The central debate, Policing the Net, discussed the motion: "This house believes that any attempt by government to police the internet is both unworkable and a severe threat to civil liberties." During this debate,Akdeniz noted the fact that current proposals to regulate cyberspace failed to provide clearly defined standards, did not have broad public support, and had yet to show favorable results when evaluated under a cost/benefit analysis. He referred specifically to a recent British government proposal, the Regulation of Investigatory Powers (RIP) Bill, which would expand the power of law enforcement officials in cyberspace. Legal experts have decried many parts of the RIP plan, including provisions that would force defendants to prove their innocence if they fail to provide passwords or encryption keys when asked by government agents. Akdeniz argued that RIP's standards were virtually incomprehensible and warned that such ill-drafted proposals would chill freedom online. He also attacked the Internet Watch Foundation, which has sought restrictions on Internet content for several years.

Similarly, Strossen suggested that the blocking of Internet content violated the precepts delineated in a recent ruling by the United States Supreme Court. The Court held that Internet speech should be protected to at least the same degree as more traditional forms of expression. She cited efforts (by the ACLU and other cyber-liberties groups) to strike down broad-based laws that would criminalize any Internet speech with any amount of sexual content, without any regard to its social value. Strossen further suggested that Internet users should not be silenced based on mere speculation that their speech may have some anti-social impact.

To hear audio recordings from the Policing the Net debate, and to read transcripts of the arguments on both sides, click

[11] US gov't knocks dot-coms on user privacy

A US regulatory agency has found that many e-commerce sites do a poor job of protecting the privacy of their users, and is calling for legislative action to correct the problem.

According to a recent study by the US Federal Trade Commission (FTC), nearly 4 out of 5 e-commerce sites failed to meet the Commission's standards for safeguarding user privacy. These standards include the posting of a privacy policy, consumer control over how their data is used, users' ability to view and correct the files compiled about them, and security measures to stop cybercriminals. The report did note that nearly 90% of the most heavily trafficked websites did have privacy policies available online. However, the Commission also noted that many web content providers fared poorly in the categories of consumer control, security measures and so forth.

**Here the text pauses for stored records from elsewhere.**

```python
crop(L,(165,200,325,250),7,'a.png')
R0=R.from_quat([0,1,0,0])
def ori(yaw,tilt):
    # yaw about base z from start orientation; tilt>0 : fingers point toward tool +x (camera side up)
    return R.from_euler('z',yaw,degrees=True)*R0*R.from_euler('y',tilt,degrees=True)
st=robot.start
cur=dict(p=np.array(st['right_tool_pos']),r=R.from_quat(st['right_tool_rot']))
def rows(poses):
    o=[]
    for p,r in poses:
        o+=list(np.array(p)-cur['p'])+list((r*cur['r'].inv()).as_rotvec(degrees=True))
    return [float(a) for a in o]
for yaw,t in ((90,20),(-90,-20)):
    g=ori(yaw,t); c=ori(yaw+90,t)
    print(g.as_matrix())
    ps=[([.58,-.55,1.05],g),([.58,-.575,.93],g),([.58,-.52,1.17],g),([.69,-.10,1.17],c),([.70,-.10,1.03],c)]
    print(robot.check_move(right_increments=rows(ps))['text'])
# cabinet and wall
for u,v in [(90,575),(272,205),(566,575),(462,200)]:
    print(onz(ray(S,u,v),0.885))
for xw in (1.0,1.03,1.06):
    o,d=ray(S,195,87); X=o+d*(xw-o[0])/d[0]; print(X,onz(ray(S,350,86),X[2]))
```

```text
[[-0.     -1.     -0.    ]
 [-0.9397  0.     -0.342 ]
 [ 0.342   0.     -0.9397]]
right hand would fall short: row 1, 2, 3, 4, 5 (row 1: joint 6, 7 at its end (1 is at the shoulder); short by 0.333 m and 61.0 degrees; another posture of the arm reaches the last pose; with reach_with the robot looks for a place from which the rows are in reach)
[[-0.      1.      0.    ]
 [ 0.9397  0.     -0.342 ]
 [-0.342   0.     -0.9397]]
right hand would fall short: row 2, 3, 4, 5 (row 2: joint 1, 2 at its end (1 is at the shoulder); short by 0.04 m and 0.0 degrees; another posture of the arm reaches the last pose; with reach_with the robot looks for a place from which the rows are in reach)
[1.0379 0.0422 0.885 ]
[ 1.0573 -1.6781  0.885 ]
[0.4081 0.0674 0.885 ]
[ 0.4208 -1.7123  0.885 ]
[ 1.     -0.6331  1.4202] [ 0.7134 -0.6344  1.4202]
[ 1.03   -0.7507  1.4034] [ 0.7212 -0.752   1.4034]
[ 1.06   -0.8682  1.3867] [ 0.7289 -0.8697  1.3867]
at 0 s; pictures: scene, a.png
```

As a solution, the FTC is recommending that "Congress enact legislation to ensure adequate protection of consumer privacy online." This legislation "would set out the basic standards of practice governing the collection of information online, and provide an implementing agency with the authority to promulgate more detailed standards," including powers of enforcement. Under this system, "[a]ll consumer-oriented commercial Web sites that collect personal identifying information from or about consumers online, to the extent not covered by the COPPA [Children's Online Privacy Protection Act], would be required to comply with the four widely-accepted fair information practices." These practices include providing consumers with adequate notice as to how respective companies handle personal information, giving consumers choices as to how their data will be used, allowing users to access their own records (including the right to correct or delete information), and taking "reasonable steps to protect the security of the information they collect from consumers."

The report has met with mixed reviews. Marc Rotenberg of the Electronic Privacy Information Center (EPIC-a GILC member) noted that "[l]egislation to protect privacy is long overdue." Rotenberg also commented on the FTC's suggestion that self-regulatory schemes may still play a part, even though such efforts have failed to protect user privacy in the past. Nevertheless, many observers expect the proponents of this new plan will be forced to fight an uphill battle.

The FTC Report "Privacy Online: Fair Information Practices and the Electronic Marketplace" is available via

See also John Schwartz, "Republicans Oppose Online Privacy Plans," Washington Post, May 21, 2000, page A8, at

The Final Report of the FTC Online Access Advisory Committee is available under

[12] New French anti-anonymity bill

Critics are warning that a new French proposal to end anonymity on the Internet may create big potholes along the Information Superhighway.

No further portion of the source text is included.